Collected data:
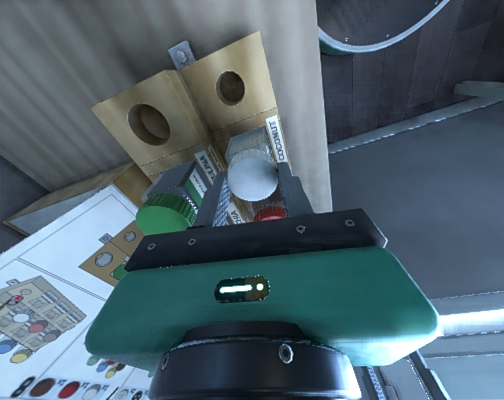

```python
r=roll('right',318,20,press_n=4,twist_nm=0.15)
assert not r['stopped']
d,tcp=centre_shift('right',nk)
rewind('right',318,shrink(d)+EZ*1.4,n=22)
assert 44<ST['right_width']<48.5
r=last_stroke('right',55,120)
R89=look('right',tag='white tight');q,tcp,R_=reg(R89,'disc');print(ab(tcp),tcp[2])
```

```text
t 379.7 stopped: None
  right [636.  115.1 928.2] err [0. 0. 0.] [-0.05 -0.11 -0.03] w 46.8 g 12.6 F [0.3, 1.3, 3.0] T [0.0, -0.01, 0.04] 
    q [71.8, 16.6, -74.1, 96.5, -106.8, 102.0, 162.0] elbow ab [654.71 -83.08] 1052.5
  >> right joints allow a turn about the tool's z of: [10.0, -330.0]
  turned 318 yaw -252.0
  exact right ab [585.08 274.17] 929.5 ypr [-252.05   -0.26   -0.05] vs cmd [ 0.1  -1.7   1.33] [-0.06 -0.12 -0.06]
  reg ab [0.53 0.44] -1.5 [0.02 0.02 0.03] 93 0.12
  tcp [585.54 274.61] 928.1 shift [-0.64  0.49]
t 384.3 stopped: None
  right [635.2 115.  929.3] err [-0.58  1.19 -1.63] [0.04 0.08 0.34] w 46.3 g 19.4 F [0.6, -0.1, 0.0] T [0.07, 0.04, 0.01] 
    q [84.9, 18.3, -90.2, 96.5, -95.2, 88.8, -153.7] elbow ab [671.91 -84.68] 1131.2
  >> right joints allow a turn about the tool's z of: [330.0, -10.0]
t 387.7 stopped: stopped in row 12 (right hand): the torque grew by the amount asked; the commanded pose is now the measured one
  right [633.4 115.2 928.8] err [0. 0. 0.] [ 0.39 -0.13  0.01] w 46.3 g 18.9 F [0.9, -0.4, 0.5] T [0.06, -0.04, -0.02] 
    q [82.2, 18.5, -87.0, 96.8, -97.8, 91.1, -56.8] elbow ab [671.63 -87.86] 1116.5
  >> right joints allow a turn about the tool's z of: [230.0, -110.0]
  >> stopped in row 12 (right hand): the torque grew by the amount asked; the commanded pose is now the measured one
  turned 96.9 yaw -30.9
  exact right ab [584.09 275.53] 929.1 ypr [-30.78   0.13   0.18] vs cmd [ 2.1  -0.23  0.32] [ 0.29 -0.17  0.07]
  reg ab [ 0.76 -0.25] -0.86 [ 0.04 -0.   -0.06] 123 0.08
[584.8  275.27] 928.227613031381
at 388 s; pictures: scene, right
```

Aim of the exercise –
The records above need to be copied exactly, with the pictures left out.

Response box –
```python
r=roll('right',318,20,press_n=4,twist_nm=0.15)
assert not r['stopped']
d,tcp=centre_shift('right',nk)
rewind('right',318,shrink(d)+EZ*1.4,n=22)
assert 44<ST['right_width']<48.5
r=last_stroke('right',55,120)
R89=look('right',tag='white tight');q,tcp,R_=reg(R89,'disc');print(ab(tcp),tcp[2])
```

```text
t 379.7 stopped: None
  right [636.  115.1 928.2] err [0. 0. 0.] [-0.05 -0.11 -0.03] w 46.8 g 12.6 F [0.3, 1.3, 3.0] T [0.0, -0.01, 0.04] 
    q [71.8, 16.6, -74.1, 96.5, -106.8, 102.0, 162.0] elbow ab [654.71 -83.08] 1052.5
  >> right joints allow a turn about the tool's z of: [10.0, -330.0]
  turned 318 yaw -252.0
  exact right ab [585.08 274.17] 929.5 ypr [-252.05   -0.26   -0.05] vs cmd [ 0.1  -1.7   1.33] [-0.06 -0.12 -0.06]
  reg ab [0.53 0.44] -1.5 [0.02 0.02 0.03] 93 0.12
  tcp [585.54 274.61] 928.1 shift [-0.64  0.49]
t 384.3 stopped: None
  right [635.2 115.  929.3] err [-0.58  1.19 -1.63] [0.04 0.08 0.34] w 46.3 g 19.4 F [0.6, -0.1, 0.0] T [0.07, 0.04, 0.01] 
    q [84.9, 18.3, -90.2, 96.5, -95.2, 88.8, -153.7] elbow ab [671.91 -84.68] 1131.2
  >> right joints allow a turn about the tool's z of: [330.0, -10.0]
t 387.7 stopped: stopped in row 12 (right hand): the torque grew by the amount asked; the commanded pose is now the measured one
  right [633.4 115.2 928.8] err [0. 0. 0.] [ 0.39 -0.13  0.01] w 46.3 g 18.9 F [0.9, -0.4, 0.5] T [0.06, -0.04, -0.02] 
    q [82.2, 18.5, -87.0, 96.8, -97.8, 91.1, -56.8] elbow ab [671.63 -87.86] 1116.5
  >> right joints allow a turn about the tool's z of: [230.0, -110.0]
  >> stopped in row 12 (right hand): the torque grew by the amount asked; the commanded pose is now the measured one
  turned 96.9 yaw -30.9
  exact right ab [584.09 275.53] 929.1 ypr [-30.78   0.13   0.18] vs cmd [ 2.1  -0.23  0.32] [ 0.29 -0.17  0.07]
  reg ab [ 0.76 -0.25] -0.86 [ 0.04 -0.   -0.06] 123 0.08
[584.8  275.27] 928.227613031381
at 388 s; pictures: scene, right
```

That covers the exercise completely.